Но Ромка будто не слышал его слов. Он думал. Насупился, опустил голову.
— Если только он с этими жуликами заодно… Если он такой… — проговорил Ромчик. — Я убегу из дому. Мой папа был красный военврач. Он бы не потерпел…
— Ты подожди. Может, мне просто показалось…
Адриан уже и сам был не рад, что дело стало принимать этакий оборот. Ну и заварил кашу!
И вдруг Ромка решительно произнес:
— Пошли.
— Куда?
— В кабинет. Посмотрим, показалось тебе или нет. Может быть и не показалось.
Адриан не успел и ответить, а Ромка уже побежал к дому. Калитка сада осталась распахнутой настежь. Адриан и бульдог поспешили за Ромчиком.
И опять он приносит ключ и снова они входят в затемненный кабинет. Ромчик тащит стул с мягким кожаным сидением и пододвигает его вплотную к чикильдеевскому натюрморту.
— Залезай. Смотри!
Адриан послушно влезает на стул. Грубо наложенные на полотне мазки оказываются перед его глазами.
— Ну, что там? — Ромчику не терпится.
Места, где вчера было заметно, что краска облупилась, никак не найти. Адриан тщетно пытается определить, где оно было. Но вот в голубоватой тени тарелки темнеет что-то, словно тут пробита маленькая неровная дырочка.

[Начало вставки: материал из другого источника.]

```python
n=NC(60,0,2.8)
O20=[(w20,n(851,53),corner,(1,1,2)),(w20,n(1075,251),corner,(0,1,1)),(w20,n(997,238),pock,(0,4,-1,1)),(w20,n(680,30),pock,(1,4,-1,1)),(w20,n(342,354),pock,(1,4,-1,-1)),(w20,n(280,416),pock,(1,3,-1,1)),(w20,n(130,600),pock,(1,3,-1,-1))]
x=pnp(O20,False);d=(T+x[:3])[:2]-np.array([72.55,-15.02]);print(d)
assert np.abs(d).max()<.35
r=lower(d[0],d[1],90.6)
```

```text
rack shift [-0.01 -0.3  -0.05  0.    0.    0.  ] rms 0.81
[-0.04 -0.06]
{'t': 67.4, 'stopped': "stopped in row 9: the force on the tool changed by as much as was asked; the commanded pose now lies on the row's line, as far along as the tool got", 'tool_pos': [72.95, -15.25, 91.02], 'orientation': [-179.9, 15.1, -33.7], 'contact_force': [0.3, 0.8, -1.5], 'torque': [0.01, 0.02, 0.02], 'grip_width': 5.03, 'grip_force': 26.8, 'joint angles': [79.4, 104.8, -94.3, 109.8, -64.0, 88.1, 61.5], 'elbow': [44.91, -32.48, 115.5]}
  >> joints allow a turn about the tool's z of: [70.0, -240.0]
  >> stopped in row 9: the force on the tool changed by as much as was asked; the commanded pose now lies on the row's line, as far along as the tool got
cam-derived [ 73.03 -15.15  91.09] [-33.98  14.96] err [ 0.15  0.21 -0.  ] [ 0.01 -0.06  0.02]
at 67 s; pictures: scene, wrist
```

Да это тоже отвалившийся кусочек краски.
— Есть, кажется. В другом месте, — сдавленно говорит он.
— Ну-ка, где?
Ромка влезает на стул рядом. Мальчики держатся друг за друга.
— Где? Покажи, — Ромчик вглядывается в полотно. — Верно. Есть, дырочка. Вот она.

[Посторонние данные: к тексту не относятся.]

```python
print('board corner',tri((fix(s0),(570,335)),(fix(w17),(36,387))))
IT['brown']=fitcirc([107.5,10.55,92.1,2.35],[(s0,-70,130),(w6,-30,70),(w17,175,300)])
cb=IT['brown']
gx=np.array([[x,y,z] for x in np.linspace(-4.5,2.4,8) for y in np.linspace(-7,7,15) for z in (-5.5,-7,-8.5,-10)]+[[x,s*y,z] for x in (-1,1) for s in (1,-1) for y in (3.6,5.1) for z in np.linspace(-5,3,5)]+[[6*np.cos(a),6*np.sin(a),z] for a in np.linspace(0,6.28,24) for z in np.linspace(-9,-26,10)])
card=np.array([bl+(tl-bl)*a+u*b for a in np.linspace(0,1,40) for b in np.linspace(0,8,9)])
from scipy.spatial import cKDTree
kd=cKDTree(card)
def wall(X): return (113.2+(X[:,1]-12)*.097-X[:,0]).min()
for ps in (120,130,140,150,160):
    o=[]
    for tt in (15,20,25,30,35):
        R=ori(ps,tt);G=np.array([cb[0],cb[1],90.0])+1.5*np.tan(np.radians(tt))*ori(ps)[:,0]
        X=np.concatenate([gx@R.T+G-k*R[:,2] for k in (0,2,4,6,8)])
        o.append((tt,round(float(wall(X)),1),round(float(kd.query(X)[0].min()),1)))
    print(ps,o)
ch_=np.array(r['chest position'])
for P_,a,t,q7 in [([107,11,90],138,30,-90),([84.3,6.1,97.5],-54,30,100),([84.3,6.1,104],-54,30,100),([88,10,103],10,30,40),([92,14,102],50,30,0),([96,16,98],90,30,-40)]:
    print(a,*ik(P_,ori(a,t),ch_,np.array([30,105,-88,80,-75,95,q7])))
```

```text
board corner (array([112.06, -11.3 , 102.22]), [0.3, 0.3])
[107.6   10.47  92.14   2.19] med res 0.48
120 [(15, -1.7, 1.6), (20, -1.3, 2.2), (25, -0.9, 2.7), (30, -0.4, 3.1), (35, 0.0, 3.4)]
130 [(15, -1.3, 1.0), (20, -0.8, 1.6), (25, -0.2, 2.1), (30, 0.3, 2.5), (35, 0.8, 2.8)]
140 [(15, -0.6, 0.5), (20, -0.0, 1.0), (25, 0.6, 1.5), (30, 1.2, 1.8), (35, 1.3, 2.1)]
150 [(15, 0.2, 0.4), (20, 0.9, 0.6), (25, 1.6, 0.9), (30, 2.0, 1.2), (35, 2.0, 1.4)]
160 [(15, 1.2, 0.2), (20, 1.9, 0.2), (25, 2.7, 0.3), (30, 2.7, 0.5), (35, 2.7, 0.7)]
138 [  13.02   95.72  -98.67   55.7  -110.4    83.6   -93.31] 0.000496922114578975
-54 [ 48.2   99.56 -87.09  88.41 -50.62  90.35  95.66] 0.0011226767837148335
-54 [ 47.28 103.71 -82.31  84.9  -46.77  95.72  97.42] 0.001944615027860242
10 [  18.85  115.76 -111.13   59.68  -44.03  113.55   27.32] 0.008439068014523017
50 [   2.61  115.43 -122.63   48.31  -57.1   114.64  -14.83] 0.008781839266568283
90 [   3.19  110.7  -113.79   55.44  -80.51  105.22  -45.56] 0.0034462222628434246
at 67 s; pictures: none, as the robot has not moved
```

Он спрыгивает со стула и бежит к письменному столу Яна Савельевича. Приносит нож, которым тот разрезает бумагу.
— Колупни побольше. Посмотрим…
— Что ты? Нельзя… А вдруг испортим?
— А ты осторожненько.
Кончиком лезвия Адриан пытается отколупнуть еще кусочек краски в том месте, где образовалась дырочка. Но краска не поддается.
— Нельзя больше, — говорит Адриан. — И не надо. Но я теперь вижу — что-то там блестит.
Они оба спрыгивают со стула.
— Замазал он, вот что, — решает Ромчик. — У него краски есть. Я знаю. С утра в кабинете закрывался. Маме сказал, что нужно опять картины завесить. Солнце их портит. Вот…
Оба стоят немножко растерянные.
— Ты вот что, Ромка, — говорит очень серьезно Адриан. — Ты пока никому ни слова. Слышишь?
Ромчик молча кивает. Он подавлен случившимся.
С потрясающей новостью — ничего ему не приснилось: под натюрмортом другая картина — Адриан снова мчится к студенту. На этот раз ничего не останавливает его внимание. Медлить Адриану нельзя. Дело серьезное. С этим Сожичем и в самом деле шутить не приходится. Вот уже и знакомый дом с обшарпанным палисадником. Адриан влетает во двор. Пусто! Двери на лестницу второго этажа заперты.